Un año atrás, Martin se le había acercado—dos veces—pidiendo financiación para un proyecto secreto.
En aquel momento, Alan había hojeado los datos y algo dentro de él sonó a alarma. Se negó. Martin se quedó en silencio, y Alan asumió que allí había terminado todo.
—¿Todavía está trabajando en esa droga? —murmuró Alan con voz sombría—. ¿Y yo sin saber nada?
Joel parpadeó.
—¿No lo sabías? Pensé que tú eras el patrocinador. El maestro nunca revela mucho. Siempre se reúne con ellos a solas.
La expresión de Alan se oscureció aún más.
—¿Y qué va a pasar con Vienna ahora?
Joel dudó, luego negó con la cabeza.
—Todos los sujetos de prueba han muerto. El antídoto todavía está en desarrollo. Ni siquiera sé si funcionará.
A Alan se le cortó la respiración.
—¿Qué?
—Entonces encuentra una solución —espetó, con voz baja y amenazante.
—Si estoy en lo cierto —continuó Joel con gravedad—, nos quedan menos de doce horas. La toxina se acelera una vez activada—especialmente con calor, comida picante o picos emocionales. Una vez alcanza el punto crítico, el daño es permanente.
El doctor, que hasta entonces se había mantenido en silencio, habló con cautela.
—Eso podría explicar el colapso repentino. Tal vez algo que comió la llevó al límite.
Desde la puerta, la niñera soltó un jadeo. Su voz fue apenas un susurro.
—La sopa… Le di sopa de pollo con pimienta. Me dijo que no se sentía bien. Pensé que le haría bien.
Los puños de Alan se apretaron.
—Necesitamos una solución. Ya.
Joel se frotó la nuca, el estrés marcado en cada movimiento.

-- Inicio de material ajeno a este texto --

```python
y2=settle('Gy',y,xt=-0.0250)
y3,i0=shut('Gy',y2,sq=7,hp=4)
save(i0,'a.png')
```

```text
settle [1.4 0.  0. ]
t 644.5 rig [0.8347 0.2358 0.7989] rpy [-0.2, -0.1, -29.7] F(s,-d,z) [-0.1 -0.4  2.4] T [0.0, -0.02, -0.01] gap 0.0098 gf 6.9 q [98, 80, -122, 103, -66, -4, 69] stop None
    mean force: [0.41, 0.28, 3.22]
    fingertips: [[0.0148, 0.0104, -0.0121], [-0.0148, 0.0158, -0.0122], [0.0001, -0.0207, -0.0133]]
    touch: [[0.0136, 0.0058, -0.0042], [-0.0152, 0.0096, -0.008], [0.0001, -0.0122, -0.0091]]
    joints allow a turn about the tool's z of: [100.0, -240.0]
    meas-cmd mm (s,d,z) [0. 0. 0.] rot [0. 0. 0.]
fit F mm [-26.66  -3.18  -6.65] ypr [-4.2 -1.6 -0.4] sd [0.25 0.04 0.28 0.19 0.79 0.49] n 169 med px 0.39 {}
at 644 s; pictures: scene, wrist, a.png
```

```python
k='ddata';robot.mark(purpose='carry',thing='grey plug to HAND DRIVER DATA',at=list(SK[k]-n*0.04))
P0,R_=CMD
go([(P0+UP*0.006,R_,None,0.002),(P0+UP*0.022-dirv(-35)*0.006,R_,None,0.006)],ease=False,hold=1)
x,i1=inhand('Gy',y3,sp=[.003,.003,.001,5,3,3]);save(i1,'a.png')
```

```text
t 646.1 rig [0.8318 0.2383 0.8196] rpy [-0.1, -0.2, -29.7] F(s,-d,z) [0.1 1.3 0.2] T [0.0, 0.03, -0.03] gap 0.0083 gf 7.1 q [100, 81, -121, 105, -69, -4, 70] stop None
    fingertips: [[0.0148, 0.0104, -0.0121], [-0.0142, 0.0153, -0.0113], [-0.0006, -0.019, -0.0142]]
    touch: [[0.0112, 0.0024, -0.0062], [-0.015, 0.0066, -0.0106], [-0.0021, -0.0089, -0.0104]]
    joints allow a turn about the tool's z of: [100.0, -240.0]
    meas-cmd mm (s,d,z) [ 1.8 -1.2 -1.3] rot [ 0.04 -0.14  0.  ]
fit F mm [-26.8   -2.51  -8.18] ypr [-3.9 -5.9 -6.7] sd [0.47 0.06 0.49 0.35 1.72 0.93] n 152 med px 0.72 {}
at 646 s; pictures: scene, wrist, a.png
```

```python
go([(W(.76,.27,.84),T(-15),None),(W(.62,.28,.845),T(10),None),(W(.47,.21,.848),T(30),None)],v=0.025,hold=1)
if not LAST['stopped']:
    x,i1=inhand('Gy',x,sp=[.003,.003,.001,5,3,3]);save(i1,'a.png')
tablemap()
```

—La cura todavía está en pruebas. Solo se ha utilizado en animales de laboratorio. Contactaré a Martin. Necesito hablar con él directamente —dijo, girándose hacia Alan—. Mientras tanto, debemos ralentizar la propagación de la toxina.
—¿Cómo?
Joel guardó silencio un momento antes de responder:
—Tenemos que manipular su temperatura corporal. Mantenerla fluctuando—lo suficiente para retrasar la absorción por las vías neuronales. No la curará, pero podría comprarnos tiempo.
Alan no lo dudó.
—Me la llevo a casa.
Irrumpió en la sala sin esperar permiso, arrancó la vía del brazo de Vienna y la alzó en brazos como si no pesara nada.
La niñera y Kellie protestaron, pero él no escuchó ni una palabra.
Joel abrió la puerta del auto. Alan colocó a Vienna con cuidado en el asiento trasero y se subió. Kellie lo siguió en su coche, con la niñera a su lado.
Llegaron a la mansión rápidamente. Alan subió a Vienna al dormitorio con la ayuda de Kellie y la recostaron suavemente sobre la cama.
Sentado a su lado, le apartó un mechón húmedo de la mejilla.
Incluso inconsciente, se veía tranquila. Hermosa. Hacía tanto que no la veía así.
Su visión, aunque aún no del todo estable, le permitía contemplarla plenamente. Una punzada aguda y cruda le atravesó el pecho.
No era así como había imaginado volver a verla.
Joel entró momentos después, frustración en el rostro.
—No te enojes. Estoy haciendo todo lo posible. Por ahora, enfríala—cualquier cosa para retrasar la toxina. Seguiré intentando contactar a mi maestro.
Y se fue corriendo otra vez. Alan no perdió tiempo.
Se volvió hacia la niñera.
—Tráeme agua fría. Mucha.
Minutos después, ella regresó con una palangana grande.
Alan empapó una toalla y empezó a pasarla por los brazos, el rostro y el cuello de Vienna.
Trabajaba metódicamente, pero tras varios intentos, no había cambios. Su piel seguía húmeda y su respiración era superficial.
Frustrado, Alan salió al pasillo.
—¿Algún avance? —gruñó.
Joel levantó la vista de su teléfono, negando con la cabeza.
—No responde.
De pronto, sus ojos se iluminaron.
—Espera. Alan, necesito tu computadora. Tal vez pueda acceder a sus archivos privados.
Alan no dudó.
—Ven conmigo.
Irrumpieron en el estudio. Alan tecleó el código de seguridad y abrió la puerta de golpe. Joel se sentó frente al escritorio, tecleando furiosamente. Líneas de datos encriptados desfilaban por la pantalla.
—¡Kellie! —gritó Alan—. Quédate con Vienna. No la dejes sola. Y tú —se giró hacia la niñera—, ni una palabra de esto a nadie.
Dentro del estudio, los ojos de Joel se agrandaron de repente.
—Lo encontré.
Alan se inclinó.
—¿Qué es?
—Necesitamos dos tinas grandes—una con agua muy caliente y otra con agua helada. Alternar su cuerpo entre ambas cada cinco minutos. En cuanto su temperatura cambie, la pasamos a la otra. Podría detener la toxina el tiempo suficiente.